図2 図1のブレッドボードの回路図 図2 図1のブレッドボードの回路図 電流プローブから得た信号をA1からA4で20万以上のゲインで増幅することで、ナノオーダーの電流の測定が可能となる。

 図3に示したのは、図2の回路における各ノードの典型的な波形の例である。Williams氏によると、水晶発振器の動作により点線枠内のオペアンプの出力が得られ(a)、それによりオペアンプA4の出力として530nAの電流が生じ(b)、それがRMS-DCコンバータへの入力(c)となる。「ローパスフィルタ通過前の信号(b)に見られるピーキングは、寄生パスによって生じている」(同氏)という。

 そもそも、ナノオーダーの電流測定は非常に困難な作業である。この例の場合、リアルタイムに測定を完了しなければならないのでさらに難易度が高い。発振器の電流波形を正確に取得するためには32kHzの帯域幅が必要となる。このような状況での電流測定を可能にした要因の1つは、測定に使用した電流プローブにある。CT-1の価格は500米ドルもする。しかし、このようなプローブを用いなければ、Williams氏はノイズの中から測定したい信号を取り出すことはできなかっただろう。CT-1は感度が高いことに加え、出力インピーダンスが50Ωであり、低ノイズの信号パスを実現するのに適している。

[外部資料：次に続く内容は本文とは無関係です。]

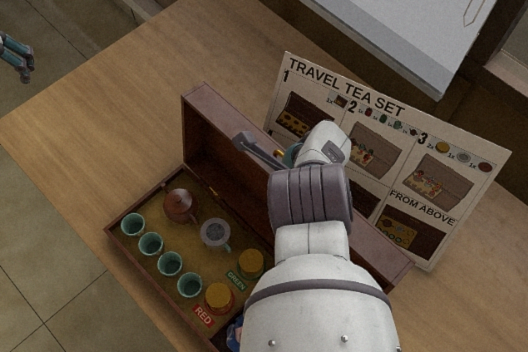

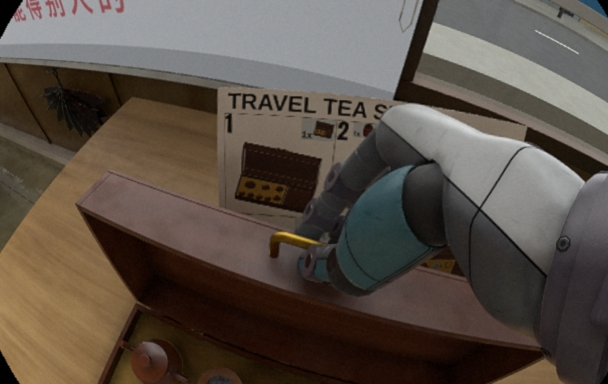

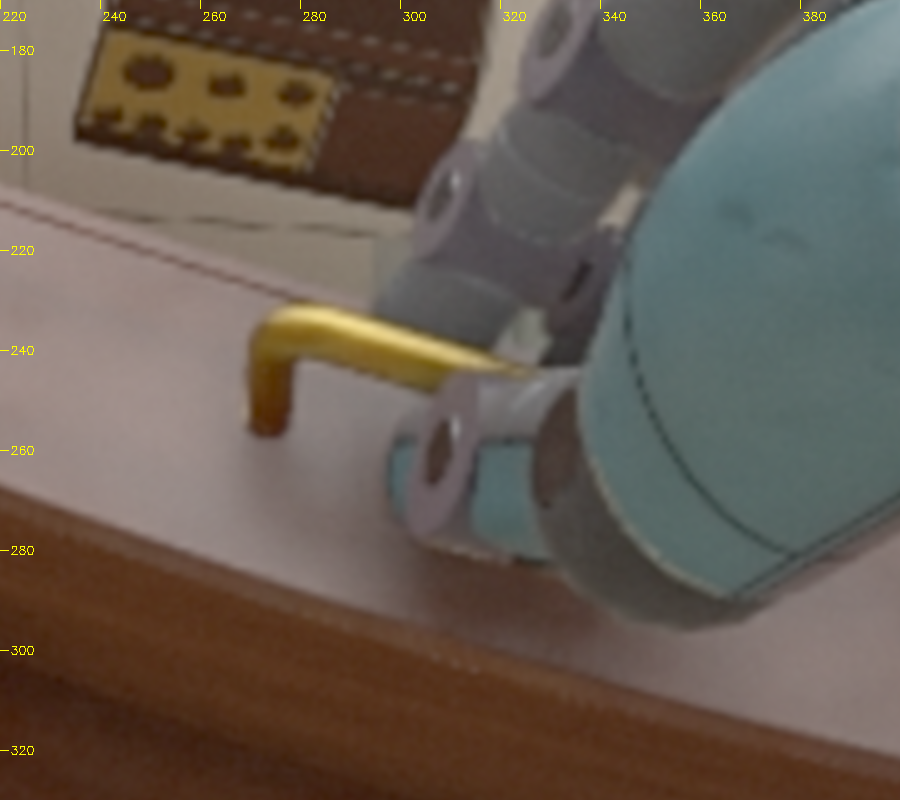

 この例から分かるもう1つの重要な点は、信号パスの帯域幅の制限が不可欠だということである。Williams氏は、狭帯域アンプを構成することにより、帯域外のノイズの影響をすべて除去した。

 加えて、Williams氏は回路に巧みな低ノイズ設計手法を用いている。具体的には、クリティカルなノードを空中で配線することによりリークパスを削減した。また、入手可能なものの中ではおそらくノイズが最小のオペアンプ「LT1028」により50Ωインピーダンスの信号を受けている。

図3 各ノードの実測波形 図3 各ノードの実測波形 (a)は水晶発振器からの32.768kHz出力、(b)はオペアンプA4の出力(水晶発振器の電流)、(c)はRMS-DCコンバータへの入力を表す(提供:LinearTechnology社)。